Author : Robert Hampson
Publisher : Springer
Page : 334 pages
File Size : 27,69 MB
Release : 2016-07-27
Category : Literary Criticism
ISBN : 1349223026
Through attention to incidents of betrayal and self-betrayal in his fiction, this book traces the development of Conrad's conception of identity through the three phases of his career: the self in isolation, the self in society and the sexualised self. It shows how the early fiction negotiates the opposed dangers of the self-ideal and the surrender to passion; how the middle fiction tests the ideal code psychologically and ideologically; and how the late fiction probes sexuality and morbid psychology.
Author :
Publisher : BRILL
Page : 188 pages
File Size : 30,54 MB
Release : 2015-11-24
Category : Literary Criticism
ISBN : 9004308997
When Joseph Conrad’s novel Chance appeared in serial form in the New York Herald in 1912 and in book form in 1914 it established the author’s financial security for the first time. Following years of struggle to reach a wide audience for his fiction, Conrad benefitted from the American marketing of this novel for the women readers of romance. Aggressive advertising promoted the writer’s new focus on a female protagonist and Conrad’s division of the story’s location between land and sea. The novel proved popular and lucrative. Yet in spite of its economic success, Chance remains one of Conrad’s less well-known narratives. This fresh new collection of essays from both young and established scholars opens up a lively critical debate taking Chance beyond the status of best-selling romance. In a striking re-evaluation of the novel these writers examine Chance’s innovative narrative strategies, its up-to-the-minute commentary on female politics, contemporary ethics, as well as its antecedents in classical debate and the significance of Conrad’s last use of his seaman narrator Marlow.
Author : Indrani Chaudhuri
Publisher : Blue Rose Publishers
Page : 195 pages
File Size : 50,74 MB
Release : 2021-05-26
Category : Art
ISBN :
This book is an intriguing and intimate study of the dialogues forged between different forms of art, paintings and texts in particular.
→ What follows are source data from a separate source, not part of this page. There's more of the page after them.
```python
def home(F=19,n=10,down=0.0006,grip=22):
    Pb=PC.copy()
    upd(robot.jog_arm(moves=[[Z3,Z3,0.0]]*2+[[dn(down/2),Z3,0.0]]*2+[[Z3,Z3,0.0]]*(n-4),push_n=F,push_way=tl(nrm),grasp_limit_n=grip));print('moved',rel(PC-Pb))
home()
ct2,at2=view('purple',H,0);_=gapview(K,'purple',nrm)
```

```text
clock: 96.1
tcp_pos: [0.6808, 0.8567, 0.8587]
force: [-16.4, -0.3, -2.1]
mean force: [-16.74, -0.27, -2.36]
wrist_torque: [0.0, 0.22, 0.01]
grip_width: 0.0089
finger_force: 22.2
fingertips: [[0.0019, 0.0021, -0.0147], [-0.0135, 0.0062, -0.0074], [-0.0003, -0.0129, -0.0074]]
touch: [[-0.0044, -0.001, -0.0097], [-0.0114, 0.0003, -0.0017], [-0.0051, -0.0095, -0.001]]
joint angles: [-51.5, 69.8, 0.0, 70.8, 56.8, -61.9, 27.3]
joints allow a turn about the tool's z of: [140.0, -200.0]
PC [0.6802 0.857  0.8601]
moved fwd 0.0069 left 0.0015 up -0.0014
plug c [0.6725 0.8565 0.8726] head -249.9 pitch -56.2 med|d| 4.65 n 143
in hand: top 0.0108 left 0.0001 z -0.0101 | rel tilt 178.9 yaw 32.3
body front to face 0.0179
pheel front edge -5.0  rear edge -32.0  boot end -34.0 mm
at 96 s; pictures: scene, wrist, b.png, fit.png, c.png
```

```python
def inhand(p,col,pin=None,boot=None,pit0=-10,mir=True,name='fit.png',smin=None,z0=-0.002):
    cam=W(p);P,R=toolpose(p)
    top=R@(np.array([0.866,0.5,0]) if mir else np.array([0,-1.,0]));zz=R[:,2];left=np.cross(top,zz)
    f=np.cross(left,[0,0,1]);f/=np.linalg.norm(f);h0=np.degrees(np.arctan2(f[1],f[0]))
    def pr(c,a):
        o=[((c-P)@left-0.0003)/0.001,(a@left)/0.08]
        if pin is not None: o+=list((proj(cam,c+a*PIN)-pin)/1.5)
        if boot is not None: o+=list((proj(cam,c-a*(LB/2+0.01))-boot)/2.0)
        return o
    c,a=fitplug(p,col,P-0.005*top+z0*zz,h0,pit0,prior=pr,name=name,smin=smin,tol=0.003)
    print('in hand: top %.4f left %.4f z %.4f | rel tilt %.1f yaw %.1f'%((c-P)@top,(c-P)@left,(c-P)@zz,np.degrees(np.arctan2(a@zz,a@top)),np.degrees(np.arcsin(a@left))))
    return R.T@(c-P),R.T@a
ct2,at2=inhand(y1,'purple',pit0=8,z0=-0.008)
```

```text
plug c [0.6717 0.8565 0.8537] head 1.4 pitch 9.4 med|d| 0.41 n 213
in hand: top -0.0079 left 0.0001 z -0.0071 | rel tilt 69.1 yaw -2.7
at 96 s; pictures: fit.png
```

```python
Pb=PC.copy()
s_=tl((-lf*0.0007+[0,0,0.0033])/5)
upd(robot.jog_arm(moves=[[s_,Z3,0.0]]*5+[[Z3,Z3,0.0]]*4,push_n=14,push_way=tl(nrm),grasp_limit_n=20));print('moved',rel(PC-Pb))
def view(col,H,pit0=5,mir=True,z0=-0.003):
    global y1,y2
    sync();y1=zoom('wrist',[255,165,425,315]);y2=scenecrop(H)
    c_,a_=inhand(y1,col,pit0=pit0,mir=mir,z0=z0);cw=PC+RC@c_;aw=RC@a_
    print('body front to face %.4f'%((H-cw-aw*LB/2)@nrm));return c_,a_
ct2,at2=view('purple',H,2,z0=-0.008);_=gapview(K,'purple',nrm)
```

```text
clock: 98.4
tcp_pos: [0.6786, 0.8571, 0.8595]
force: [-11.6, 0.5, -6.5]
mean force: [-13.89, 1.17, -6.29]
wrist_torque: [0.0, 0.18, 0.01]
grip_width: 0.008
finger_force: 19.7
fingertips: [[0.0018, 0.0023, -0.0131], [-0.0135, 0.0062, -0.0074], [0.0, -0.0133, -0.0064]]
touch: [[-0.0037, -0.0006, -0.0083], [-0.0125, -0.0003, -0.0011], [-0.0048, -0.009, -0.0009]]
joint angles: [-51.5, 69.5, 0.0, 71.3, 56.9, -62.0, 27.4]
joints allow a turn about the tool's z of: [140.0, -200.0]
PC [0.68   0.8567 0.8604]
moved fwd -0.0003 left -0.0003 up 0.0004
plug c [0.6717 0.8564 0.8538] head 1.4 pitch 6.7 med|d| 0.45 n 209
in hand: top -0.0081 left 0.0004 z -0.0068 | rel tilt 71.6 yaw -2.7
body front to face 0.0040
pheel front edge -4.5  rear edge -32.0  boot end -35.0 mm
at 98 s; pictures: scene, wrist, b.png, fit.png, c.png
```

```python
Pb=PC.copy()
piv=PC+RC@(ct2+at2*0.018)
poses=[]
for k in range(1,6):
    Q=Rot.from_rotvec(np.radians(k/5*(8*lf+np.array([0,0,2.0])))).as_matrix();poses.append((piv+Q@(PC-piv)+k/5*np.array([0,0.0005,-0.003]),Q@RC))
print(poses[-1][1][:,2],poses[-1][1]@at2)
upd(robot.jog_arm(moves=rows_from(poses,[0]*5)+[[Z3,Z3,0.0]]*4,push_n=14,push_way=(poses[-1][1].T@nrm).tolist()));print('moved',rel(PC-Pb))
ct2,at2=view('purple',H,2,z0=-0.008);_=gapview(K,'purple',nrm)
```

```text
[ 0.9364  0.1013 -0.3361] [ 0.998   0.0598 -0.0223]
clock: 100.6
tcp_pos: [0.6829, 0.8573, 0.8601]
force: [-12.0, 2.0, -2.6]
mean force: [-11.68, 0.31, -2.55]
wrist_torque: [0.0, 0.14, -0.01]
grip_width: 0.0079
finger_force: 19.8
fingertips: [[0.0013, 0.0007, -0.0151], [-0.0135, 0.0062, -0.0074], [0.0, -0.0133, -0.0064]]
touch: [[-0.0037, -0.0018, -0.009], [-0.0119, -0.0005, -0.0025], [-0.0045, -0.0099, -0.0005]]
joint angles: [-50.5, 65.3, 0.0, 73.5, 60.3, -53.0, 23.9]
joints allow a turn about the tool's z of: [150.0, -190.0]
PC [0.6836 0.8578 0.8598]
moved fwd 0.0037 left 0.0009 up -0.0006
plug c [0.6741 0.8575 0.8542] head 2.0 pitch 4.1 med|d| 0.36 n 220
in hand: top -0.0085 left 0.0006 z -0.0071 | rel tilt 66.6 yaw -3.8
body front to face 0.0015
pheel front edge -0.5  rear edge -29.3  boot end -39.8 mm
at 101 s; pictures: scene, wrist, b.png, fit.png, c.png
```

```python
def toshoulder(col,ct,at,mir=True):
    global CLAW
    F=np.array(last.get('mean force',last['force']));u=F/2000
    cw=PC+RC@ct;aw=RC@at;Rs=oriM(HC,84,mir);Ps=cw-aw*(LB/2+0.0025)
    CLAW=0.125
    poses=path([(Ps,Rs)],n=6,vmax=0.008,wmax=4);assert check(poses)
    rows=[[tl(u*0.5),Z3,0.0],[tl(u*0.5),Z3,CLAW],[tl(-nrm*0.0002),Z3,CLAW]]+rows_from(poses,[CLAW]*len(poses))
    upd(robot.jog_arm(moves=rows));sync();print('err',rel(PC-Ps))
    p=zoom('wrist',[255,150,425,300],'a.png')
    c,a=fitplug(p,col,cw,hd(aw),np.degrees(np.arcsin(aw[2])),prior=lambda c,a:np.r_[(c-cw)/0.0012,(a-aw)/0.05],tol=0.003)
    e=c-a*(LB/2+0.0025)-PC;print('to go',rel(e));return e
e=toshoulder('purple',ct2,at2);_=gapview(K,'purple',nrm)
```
It entwines art with literature to create a complex yet marvellous mosaic of textures hitherto undiscussed in this manner. Reading, here, becomes both painting and travelling through Joseph Conrad’s Heart of Darkness and the works of the French Impressionist painters of the nineteenth century. Through an exploration of the distinctive characteristics of the paintings of Monet, Manet, Renoir, Pissarro, Cézanne and even Van Gogh and Gauguin, this book tries to decipher the codes and symbols of Conrad’s enigmatic novella. By taking the help of intertextuality, interdisciplinary and multidisciplinary approaches, detours and retours through time and space, this book offers extensive readings of texts on art, literature and Conrad’s works. Reading Heart of Darkness in this manner emerges as a kind of journey through the continents of imperial Europe and of colonized Africa, through diverse cultures, imaginary geographies, psychological processes that separate one human from another, through the metaphors and metonymies of the modern malaise that vacillated from Darwinian theories of evolution to Nietzsche’s proclamation of the death of God.